Writing is intelligent, sophisticated and thought-provoking, establishing Foyle's personality with so much depth already and providing some tense and heart-tugging moments. The story is complicated, with a lot of strands that requires full attention, but clever and from start to finish intriguing. It paces itself deliberately but with so much going on it's never once dull and the twists and turns that slowly unfold keep coming. All the conflicts and how the period is portrayed are handled beautifully and tastefully and there is a real sense that war itself is a central character (a real strength of 'Foyle's War' in general with "The Funk Hole" being one of the stronger examples).

One thing that wasn't picked up by me but now is and admired hugely is the tackling of what was seen as truths but some really misconceptions and seeing British during the war in a new light. This was a bold move and dealt with a lot of honesty and tact. The background information is so well researched and is every bit as interesting as the mystery itself. The character tensions were also handled very well and added a lot of intrigue. Andrew is becoming more interesting with every episode.
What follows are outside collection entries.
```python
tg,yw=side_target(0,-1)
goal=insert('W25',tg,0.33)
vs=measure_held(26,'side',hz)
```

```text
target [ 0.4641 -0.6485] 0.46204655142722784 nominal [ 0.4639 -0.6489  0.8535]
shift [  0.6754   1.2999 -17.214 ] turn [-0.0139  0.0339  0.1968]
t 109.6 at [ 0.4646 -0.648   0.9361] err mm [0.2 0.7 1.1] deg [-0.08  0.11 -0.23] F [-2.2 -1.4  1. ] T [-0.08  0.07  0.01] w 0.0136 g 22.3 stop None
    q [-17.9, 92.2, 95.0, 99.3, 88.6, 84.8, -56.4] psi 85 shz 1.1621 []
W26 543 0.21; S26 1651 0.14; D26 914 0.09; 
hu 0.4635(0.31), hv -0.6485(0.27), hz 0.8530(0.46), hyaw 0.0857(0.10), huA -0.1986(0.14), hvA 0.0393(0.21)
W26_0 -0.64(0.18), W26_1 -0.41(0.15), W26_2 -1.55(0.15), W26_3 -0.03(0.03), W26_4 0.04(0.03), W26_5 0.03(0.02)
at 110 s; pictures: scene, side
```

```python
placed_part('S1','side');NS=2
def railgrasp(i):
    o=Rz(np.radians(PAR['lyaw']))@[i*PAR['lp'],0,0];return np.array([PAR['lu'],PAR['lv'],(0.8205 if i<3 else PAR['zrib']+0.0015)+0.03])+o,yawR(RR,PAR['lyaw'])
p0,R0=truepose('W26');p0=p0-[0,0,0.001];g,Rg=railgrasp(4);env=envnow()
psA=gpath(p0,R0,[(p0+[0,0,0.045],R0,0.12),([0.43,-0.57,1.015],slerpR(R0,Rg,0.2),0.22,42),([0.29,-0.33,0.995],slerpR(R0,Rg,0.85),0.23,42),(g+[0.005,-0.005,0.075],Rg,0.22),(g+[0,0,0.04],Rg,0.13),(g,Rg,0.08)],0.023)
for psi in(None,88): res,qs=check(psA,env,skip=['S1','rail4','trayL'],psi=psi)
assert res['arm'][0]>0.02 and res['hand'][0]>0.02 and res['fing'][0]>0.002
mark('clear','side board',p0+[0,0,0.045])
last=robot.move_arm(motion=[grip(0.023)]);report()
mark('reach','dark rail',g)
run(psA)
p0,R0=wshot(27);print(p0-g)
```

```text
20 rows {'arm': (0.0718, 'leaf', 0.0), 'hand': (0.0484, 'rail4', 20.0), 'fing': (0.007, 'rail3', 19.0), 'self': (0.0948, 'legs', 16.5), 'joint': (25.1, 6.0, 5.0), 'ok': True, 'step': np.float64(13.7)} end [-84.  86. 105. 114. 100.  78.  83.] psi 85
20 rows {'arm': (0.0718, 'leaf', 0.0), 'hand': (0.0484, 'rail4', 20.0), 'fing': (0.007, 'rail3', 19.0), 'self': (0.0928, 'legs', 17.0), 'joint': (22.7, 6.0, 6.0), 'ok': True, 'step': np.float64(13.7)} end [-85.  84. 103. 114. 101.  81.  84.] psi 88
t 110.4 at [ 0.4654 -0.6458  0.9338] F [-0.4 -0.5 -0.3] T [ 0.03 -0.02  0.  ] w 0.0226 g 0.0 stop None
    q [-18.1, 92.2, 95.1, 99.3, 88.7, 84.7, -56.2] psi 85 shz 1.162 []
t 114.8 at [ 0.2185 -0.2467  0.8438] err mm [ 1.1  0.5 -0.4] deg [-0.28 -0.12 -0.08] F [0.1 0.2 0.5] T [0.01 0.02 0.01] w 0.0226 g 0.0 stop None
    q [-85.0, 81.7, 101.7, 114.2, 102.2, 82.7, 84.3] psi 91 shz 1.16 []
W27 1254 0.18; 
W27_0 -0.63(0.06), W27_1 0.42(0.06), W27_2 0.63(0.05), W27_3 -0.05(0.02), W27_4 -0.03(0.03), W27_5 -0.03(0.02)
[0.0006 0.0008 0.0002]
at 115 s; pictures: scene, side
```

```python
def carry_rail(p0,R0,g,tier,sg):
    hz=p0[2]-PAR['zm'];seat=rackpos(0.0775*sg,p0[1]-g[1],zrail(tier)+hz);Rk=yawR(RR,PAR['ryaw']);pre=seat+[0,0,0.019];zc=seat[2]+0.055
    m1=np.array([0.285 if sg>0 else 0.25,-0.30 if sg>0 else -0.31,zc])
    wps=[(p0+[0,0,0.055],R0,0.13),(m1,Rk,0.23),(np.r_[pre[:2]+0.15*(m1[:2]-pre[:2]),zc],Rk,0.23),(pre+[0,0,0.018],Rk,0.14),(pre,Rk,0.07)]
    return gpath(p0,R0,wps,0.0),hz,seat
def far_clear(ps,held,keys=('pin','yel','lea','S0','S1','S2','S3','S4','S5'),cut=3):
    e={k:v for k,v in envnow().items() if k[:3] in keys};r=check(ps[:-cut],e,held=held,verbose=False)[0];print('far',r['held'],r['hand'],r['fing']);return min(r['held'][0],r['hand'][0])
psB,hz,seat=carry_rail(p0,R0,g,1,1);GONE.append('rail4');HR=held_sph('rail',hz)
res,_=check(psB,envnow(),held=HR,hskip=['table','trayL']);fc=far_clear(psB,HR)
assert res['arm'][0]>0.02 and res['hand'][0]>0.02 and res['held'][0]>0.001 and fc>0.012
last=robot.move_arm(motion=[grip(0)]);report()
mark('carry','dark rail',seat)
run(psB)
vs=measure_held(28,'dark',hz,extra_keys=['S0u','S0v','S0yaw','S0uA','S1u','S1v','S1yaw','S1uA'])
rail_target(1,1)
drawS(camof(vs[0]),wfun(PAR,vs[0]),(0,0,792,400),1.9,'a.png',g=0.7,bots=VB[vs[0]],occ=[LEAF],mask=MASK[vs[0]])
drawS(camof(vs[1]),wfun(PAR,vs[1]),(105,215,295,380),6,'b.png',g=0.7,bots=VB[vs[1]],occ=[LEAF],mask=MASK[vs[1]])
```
Michael Kitchen is truly superb as Foyle, subtle, intensely determined, commanding and above all human. One of the most interesting television detectives there's ever been and Kitchen has rarely been better. Honeysuckle Weeks is charming and loyal, with some nice touches of subtle humour as ever, and Anthony Howell is wonderful. Julian Ovendon and his chemistry with Weeks gives the episode a lot of heart.

All the supporting cast, with the likes of Richard McCabe, Joanna David and Adrian Lukis, are hard to fault.